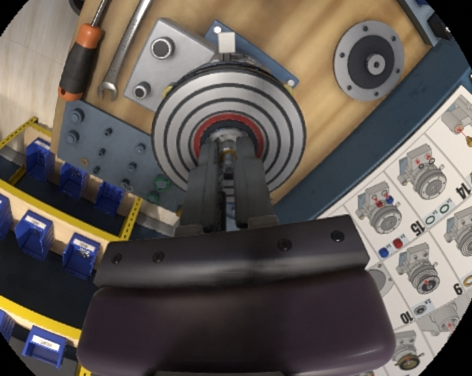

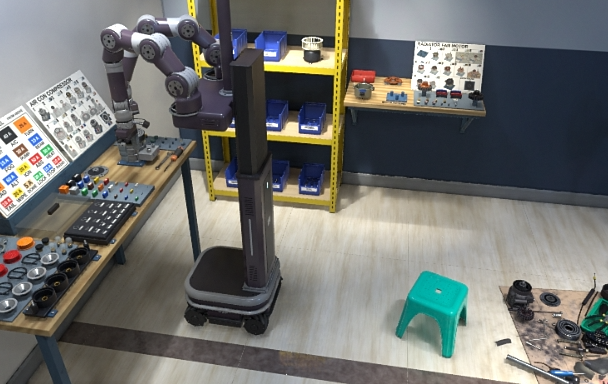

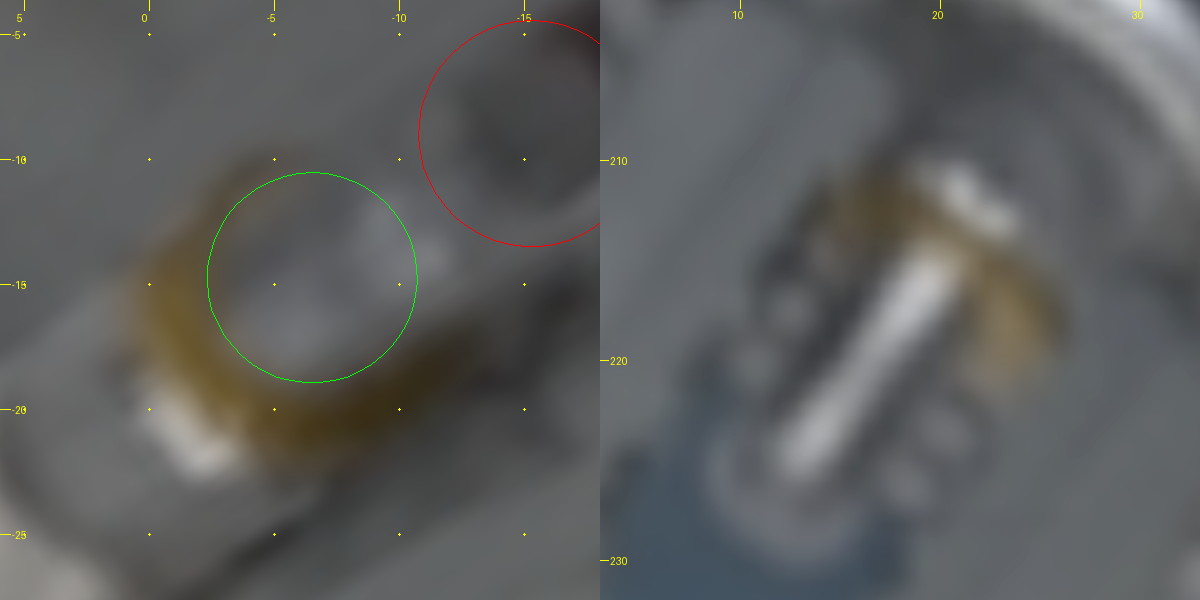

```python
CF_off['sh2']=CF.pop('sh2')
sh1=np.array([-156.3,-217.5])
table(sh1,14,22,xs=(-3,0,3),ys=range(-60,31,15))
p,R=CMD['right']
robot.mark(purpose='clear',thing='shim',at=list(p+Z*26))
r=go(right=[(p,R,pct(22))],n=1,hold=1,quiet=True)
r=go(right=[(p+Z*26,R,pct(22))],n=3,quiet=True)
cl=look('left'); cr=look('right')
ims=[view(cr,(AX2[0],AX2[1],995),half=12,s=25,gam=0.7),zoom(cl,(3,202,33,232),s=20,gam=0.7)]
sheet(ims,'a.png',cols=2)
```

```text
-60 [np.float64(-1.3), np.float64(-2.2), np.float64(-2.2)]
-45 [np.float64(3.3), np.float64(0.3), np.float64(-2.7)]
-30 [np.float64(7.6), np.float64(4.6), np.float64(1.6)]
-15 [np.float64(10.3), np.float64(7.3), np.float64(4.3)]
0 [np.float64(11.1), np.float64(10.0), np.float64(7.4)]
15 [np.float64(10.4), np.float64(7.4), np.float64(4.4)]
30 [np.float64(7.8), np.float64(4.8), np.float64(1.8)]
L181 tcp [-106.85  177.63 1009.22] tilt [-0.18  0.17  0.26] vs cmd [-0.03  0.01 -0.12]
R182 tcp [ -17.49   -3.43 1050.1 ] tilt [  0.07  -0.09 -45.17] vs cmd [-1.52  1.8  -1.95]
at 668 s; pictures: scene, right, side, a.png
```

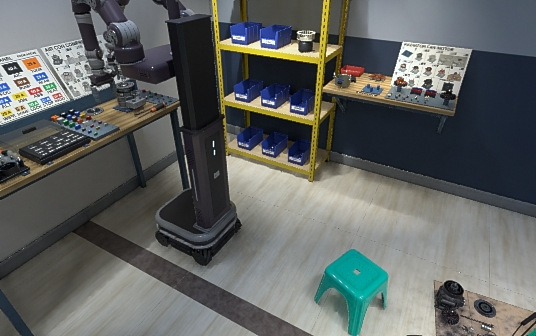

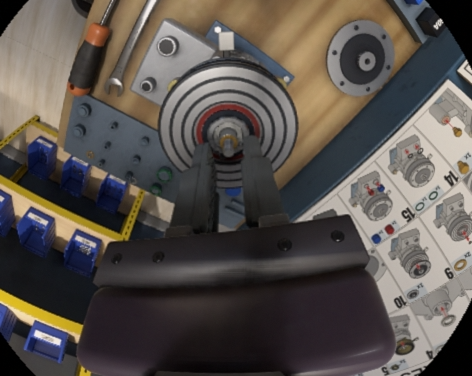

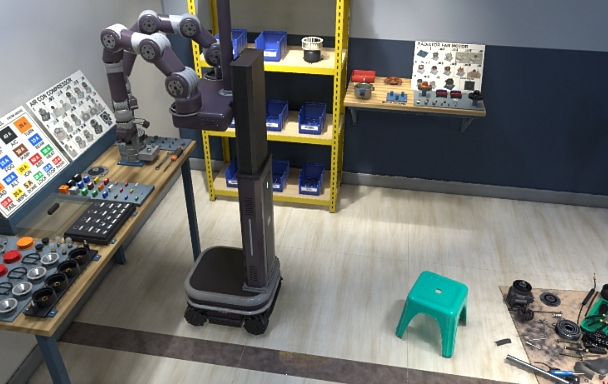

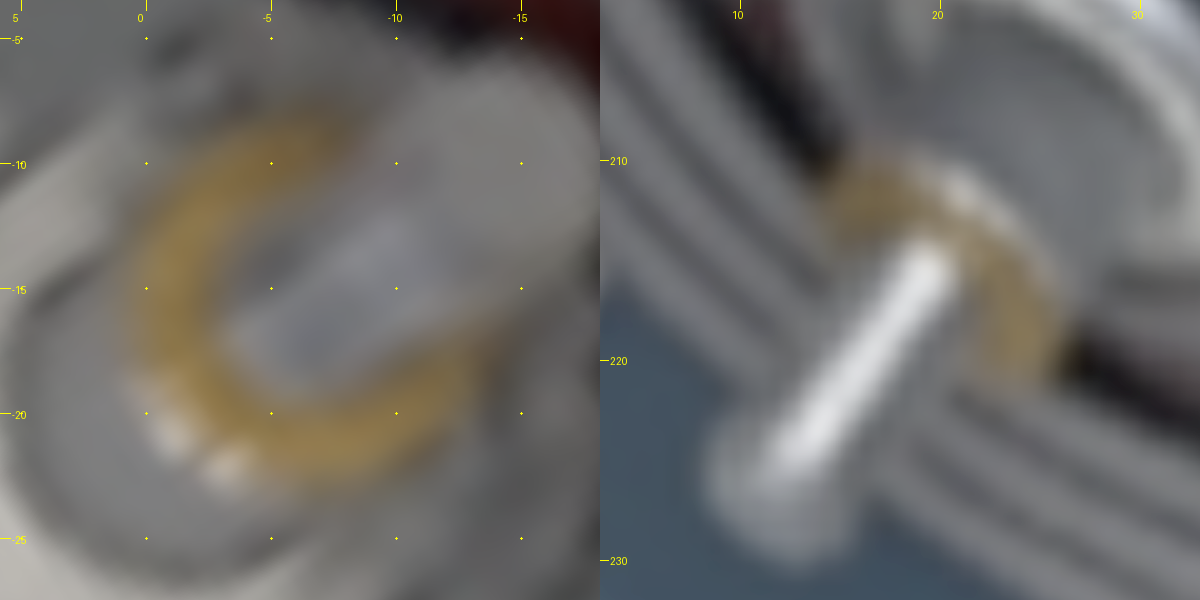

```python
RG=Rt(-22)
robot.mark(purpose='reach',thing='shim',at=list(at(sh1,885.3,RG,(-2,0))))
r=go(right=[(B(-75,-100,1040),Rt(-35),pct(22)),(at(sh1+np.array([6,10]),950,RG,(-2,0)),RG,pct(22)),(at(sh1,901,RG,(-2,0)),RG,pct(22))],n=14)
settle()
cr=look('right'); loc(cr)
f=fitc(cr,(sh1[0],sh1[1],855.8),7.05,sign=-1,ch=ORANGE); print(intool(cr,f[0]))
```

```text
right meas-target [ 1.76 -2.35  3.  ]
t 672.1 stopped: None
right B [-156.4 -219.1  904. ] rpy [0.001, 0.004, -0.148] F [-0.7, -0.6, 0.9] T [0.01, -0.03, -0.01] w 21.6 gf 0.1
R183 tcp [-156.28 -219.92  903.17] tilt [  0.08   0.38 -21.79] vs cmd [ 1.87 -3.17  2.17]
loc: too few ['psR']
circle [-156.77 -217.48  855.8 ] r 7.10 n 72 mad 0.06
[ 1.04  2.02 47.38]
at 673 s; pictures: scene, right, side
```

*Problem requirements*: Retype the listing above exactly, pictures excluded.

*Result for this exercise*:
```python
CF_off['sh2']=CF.pop('sh2')
sh1=np.array([-156.3,-217.5])
table(sh1,14,22,xs=(-3,0,3),ys=range(-60,31,15))
p,R=CMD['right']
robot.mark(purpose='clear',thing='shim',at=list(p+Z*26))
r=go(right=[(p,R,pct(22))],n=1,hold=1,quiet=True)
r=go(right=[(p+Z*26,R,pct(22))],n=3,quiet=True)
cl=look('left'); cr=look('right')
ims=[view(cr,(AX2[0],AX2[1],995),half=12,s=25,gam=0.7),zoom(cl,(3,202,33,232),s=20,gam=0.7)]
sheet(ims,'a.png',cols=2)
```

```text
-60 [np.float64(-1.3), np.float64(-2.2), np.float64(-2.2)]
-45 [np.float64(3.3), np.float64(0.3), np.float64(-2.7)]
-30 [np.float64(7.6), np.float64(4.6), np.float64(1.6)]
-15 [np.float64(10.3), np.float64(7.3), np.float64(4.3)]
0 [np.float64(11.1), np.float64(10.0), np.float64(7.4)]
15 [np.float64(10.4), np.float64(7.4), np.float64(4.4)]
30 [np.float64(7.8), np.float64(4.8), np.float64(1.8)]
L181 tcp [-106.85  177.63 1009.22] tilt [-0.18  0.17  0.26] vs cmd [-0.03  0.01 -0.12]
R182 tcp [ -17.49   -3.43 1050.1 ] tilt [  0.07  -0.09 -45.17] vs cmd [-1.52  1.8  -1.95]
at 668 s; pictures: scene, right, side, a.png
```





```python
RG=Rt(-22)
robot.mark(purpose='reach',thing='shim',at=list(at(sh1,885.3,RG,(-2,0))))
r=go(right=[(B(-75,-100,1040),Rt(-35),pct(22)),(at(sh1+np.array([6,10]),950,RG,(-2,0)),RG,pct(22)),(at(sh1,901,RG,(-2,0)),RG,pct(22))],n=14)
settle()
cr=look('right'); loc(cr)
f=fitc(cr,(sh1[0],sh1[1],855.8),7.05,sign=-1,ch=ORANGE); print(intool(cr,f[0]))
```

```text
right meas-target [ 1.76 -2.35  3.  ]
t 672.1 stopped: None
right B [-156.4 -219.1  904. ] rpy [0.001, 0.004, -0.148] F [-0.7, -0.6, 0.9] T [0.01, -0.03, -0.01] w 21.6 gf 0.1
R183 tcp [-156.28 -219.92  903.17] tilt [  0.08   0.38 -21.79] vs cmd [ 1.87 -3.17  2.17]
loc: too few ['psR']
circle [-156.77 -217.48  855.8 ] r 7.10 n 72 mad 0.06
[ 1.04  2.02 47.38]
at 673 s; pictures: scene, right, side
```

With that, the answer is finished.